時には「どうしてわたしが?」と自問することもあるでしょう。しかし,人生の苦難を通してわたしたちは神に近づくように成長するのです。神は人の選択の自由を尊重しておられるので,わたしたちは苦難に遭遇し,苦悩を伴う大きな試練を経験することで人格が形成されます。ニール・A・マックスウェル長老が述べたように,わたしたちはすべての事実を知らないために,物事の理由をすべて理解することはできません。1

置かれた状況やその理由が何であれ,皆さんはすばらしい人々です。毎日生活の苦難に直面し,本来なら夫婦二人でやるべきことをほとんど一人でこなしています。母親だけでなく父親の役も果たさなくてはなりません。家事を切り盛りし,家族を見守り,時には生計を立てるのに苦労し,さらには教会で重要な奉仕を行う才覚さえ見いだす驚異的な力を発揮しています。子供を養育しながら,子供と一緒に,そして子供のために泣き,祈ります。子供のために最上のものを望みますが,自分が最善の努力をしても決して十分ではないことで毎晩,悩むのです。

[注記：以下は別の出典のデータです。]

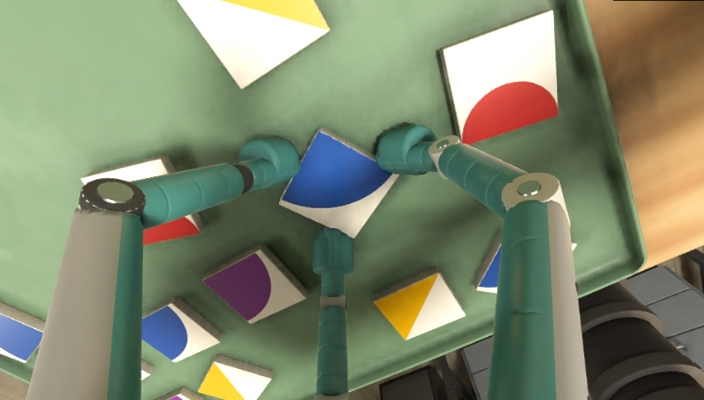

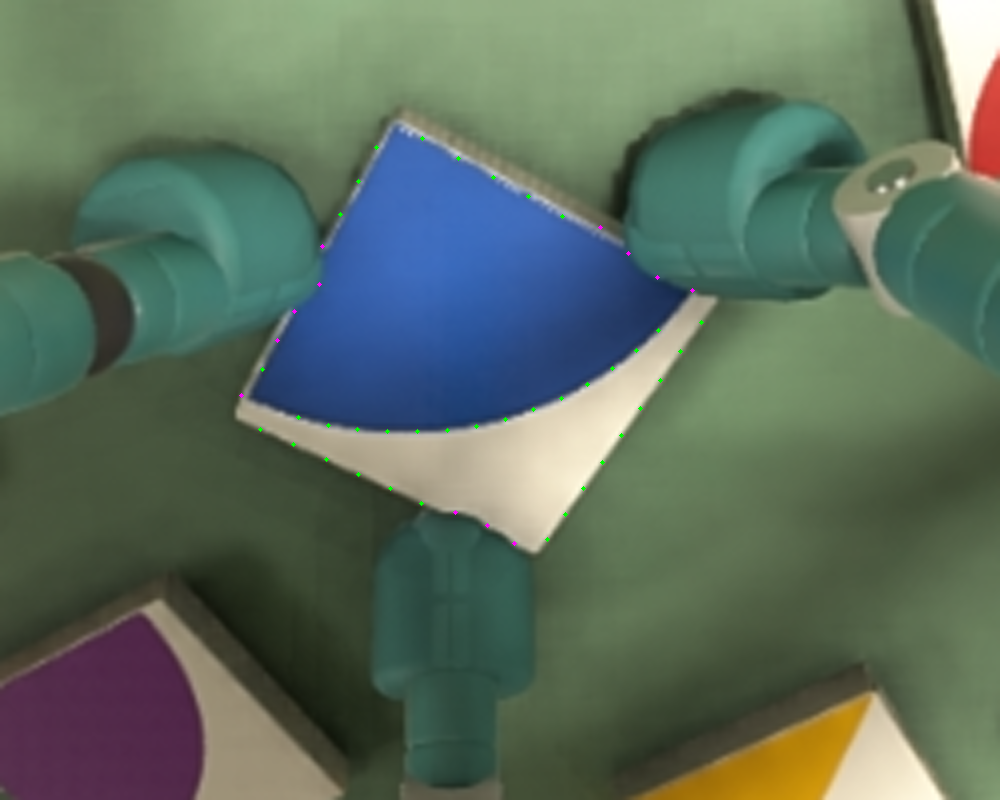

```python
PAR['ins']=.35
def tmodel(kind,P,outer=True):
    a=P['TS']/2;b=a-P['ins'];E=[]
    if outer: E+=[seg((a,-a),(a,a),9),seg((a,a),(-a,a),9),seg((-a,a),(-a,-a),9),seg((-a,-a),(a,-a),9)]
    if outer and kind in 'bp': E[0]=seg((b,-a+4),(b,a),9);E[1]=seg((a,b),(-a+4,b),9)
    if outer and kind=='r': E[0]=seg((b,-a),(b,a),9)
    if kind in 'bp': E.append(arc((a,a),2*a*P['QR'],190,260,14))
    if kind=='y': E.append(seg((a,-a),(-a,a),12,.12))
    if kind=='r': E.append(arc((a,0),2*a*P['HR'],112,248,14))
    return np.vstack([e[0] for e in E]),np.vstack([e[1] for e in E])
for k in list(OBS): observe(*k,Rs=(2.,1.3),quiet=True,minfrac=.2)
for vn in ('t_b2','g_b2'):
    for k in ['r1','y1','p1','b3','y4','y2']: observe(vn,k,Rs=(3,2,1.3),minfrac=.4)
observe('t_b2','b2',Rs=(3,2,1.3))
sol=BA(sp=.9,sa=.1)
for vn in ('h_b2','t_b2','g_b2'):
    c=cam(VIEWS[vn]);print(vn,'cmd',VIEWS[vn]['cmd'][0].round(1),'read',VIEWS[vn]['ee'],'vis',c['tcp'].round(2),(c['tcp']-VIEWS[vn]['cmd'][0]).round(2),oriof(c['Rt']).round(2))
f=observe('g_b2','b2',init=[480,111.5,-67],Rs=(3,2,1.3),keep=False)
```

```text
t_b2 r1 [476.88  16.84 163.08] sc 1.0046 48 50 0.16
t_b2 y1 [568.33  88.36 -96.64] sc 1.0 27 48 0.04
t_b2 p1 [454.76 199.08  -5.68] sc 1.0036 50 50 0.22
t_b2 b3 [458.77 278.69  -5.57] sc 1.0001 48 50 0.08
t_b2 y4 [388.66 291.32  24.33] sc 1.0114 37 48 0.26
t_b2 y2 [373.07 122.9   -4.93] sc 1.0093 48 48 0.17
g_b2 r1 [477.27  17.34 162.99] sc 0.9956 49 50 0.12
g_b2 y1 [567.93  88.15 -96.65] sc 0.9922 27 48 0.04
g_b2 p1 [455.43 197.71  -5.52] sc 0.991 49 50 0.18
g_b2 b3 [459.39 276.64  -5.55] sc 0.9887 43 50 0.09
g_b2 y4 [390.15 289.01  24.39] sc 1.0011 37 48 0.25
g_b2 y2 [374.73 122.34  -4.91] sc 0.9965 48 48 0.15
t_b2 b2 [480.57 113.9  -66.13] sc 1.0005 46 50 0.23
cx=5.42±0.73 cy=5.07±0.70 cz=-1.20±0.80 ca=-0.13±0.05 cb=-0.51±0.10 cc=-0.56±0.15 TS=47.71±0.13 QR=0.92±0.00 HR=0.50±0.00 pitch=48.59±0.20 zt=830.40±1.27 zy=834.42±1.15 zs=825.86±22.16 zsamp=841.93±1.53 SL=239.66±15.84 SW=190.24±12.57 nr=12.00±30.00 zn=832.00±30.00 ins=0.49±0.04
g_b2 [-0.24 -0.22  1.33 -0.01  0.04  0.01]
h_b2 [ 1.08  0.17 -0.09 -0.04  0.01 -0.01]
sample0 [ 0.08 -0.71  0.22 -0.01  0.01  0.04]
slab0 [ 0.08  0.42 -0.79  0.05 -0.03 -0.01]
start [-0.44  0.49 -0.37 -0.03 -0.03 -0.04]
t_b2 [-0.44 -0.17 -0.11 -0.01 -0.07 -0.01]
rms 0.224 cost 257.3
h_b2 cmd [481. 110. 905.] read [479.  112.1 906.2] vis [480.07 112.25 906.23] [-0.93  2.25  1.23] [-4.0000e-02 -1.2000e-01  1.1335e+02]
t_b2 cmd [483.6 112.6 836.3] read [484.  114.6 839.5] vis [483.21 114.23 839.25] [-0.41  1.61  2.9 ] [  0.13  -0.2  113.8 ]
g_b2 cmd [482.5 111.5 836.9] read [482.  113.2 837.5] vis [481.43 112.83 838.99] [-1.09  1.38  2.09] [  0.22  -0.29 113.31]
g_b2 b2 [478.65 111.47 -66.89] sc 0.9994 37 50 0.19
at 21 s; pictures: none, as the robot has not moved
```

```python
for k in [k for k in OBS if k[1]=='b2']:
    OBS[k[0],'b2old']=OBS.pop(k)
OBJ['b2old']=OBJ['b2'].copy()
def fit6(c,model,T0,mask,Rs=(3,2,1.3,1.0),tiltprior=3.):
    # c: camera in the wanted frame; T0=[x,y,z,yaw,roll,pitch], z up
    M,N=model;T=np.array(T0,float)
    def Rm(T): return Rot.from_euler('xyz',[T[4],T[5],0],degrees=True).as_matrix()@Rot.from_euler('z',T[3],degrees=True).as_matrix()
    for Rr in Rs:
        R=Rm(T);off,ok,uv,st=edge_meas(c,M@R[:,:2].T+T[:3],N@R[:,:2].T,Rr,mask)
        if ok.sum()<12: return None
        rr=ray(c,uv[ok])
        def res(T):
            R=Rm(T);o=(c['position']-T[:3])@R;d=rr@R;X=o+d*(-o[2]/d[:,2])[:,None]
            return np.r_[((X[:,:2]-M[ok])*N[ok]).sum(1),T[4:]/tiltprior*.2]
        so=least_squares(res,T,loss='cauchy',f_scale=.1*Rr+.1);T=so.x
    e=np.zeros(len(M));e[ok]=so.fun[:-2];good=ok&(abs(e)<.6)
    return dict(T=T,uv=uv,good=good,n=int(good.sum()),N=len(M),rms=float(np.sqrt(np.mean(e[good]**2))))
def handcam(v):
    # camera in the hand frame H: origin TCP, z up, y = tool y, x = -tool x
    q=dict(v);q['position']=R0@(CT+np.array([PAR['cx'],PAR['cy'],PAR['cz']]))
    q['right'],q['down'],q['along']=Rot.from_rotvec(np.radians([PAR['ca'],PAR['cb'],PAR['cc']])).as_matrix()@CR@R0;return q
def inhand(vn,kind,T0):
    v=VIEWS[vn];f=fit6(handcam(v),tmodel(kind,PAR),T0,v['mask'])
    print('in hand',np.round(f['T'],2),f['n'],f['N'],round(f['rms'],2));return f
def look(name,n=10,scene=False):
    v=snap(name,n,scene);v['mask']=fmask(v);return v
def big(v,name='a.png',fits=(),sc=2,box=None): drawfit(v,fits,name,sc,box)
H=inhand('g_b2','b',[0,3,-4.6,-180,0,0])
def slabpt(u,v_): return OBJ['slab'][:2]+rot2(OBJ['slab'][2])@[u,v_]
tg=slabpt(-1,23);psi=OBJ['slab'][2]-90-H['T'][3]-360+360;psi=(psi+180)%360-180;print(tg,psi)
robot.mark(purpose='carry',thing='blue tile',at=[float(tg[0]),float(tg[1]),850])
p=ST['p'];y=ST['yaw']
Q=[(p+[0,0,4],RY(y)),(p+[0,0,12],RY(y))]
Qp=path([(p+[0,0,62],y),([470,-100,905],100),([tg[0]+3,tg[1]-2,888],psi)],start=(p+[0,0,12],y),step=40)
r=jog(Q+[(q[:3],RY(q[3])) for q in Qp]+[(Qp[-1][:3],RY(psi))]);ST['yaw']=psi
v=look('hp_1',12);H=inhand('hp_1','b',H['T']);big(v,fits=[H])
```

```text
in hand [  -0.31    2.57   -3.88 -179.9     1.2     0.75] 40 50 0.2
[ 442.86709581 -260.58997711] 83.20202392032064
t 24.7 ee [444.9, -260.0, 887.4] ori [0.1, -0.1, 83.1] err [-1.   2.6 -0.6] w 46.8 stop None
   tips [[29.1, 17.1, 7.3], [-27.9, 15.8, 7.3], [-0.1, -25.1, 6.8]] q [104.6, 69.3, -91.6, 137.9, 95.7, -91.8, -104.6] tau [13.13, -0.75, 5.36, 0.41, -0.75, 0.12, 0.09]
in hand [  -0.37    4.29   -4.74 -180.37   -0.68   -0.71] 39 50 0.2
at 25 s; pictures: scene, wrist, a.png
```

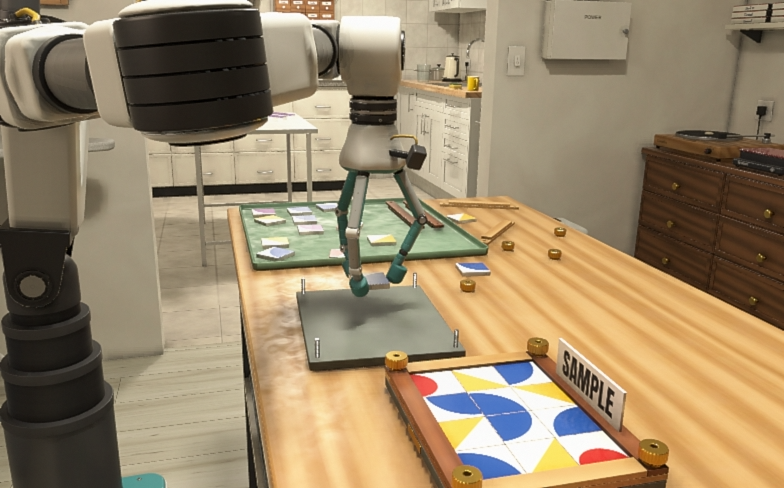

あまり個人的な話はしたくありませんが,わたしもそのような母子家庭で育ちました。子供のときから10代の大部分,母は貧しい状況の中独りで子育てをしました。お金のやり繰りを慎重にしました。心の中で寂しさと向き合いながら,時には支えとなる伴侶がいないことに打ちひしがれることもありました。でも,そうした苦難にもかかわらず,母は毅然としていました。生粋のスコットランド人特有の不屈の精神です。

ありがたいことに,母の後半生は以前より祝福されていました。妻を亡くした新会員と結婚したのです。二人はイギリスのロンドン神殿で結び固めを受け,後に儀式執行者として短期間ですが奉仕しました。ほぼ四半世紀の間一緒に暮らし,この世を去るまで幸せで満された,充実した人生を過ごしました。

世界中の教会には,同じような境遇にありながら,毎年同じように,苦境から立ち直る力を示している善良な女性たちがたくさんいます。

こうした状況は,人生の旅路に就いたときに抱いた希望や計画,祈りや期待とは必ずしも同じではありません。山や谷,紆余曲折のある人生はたいてい,試練の場である現世の試しの結果です。

それでも皆さんは,正義と真理の中で子供を育てようと努力しています。過去を変えることはできないけれども,将来を作り出すことはできると知っているからです。そうした努力の過程で,たとえすぐに目に見える形を取らないとしても,過去を埋め合わせる祝福が得られるのです。

神の助けがあるので,将来に不安を抱く必要はありません。皆さんの子供は成長して,皆さんを幸いな女性と呼ぶでしょう。そして,子供たちが成し遂げた多くの業績が皆,母親に対する賛辞となることでしょう。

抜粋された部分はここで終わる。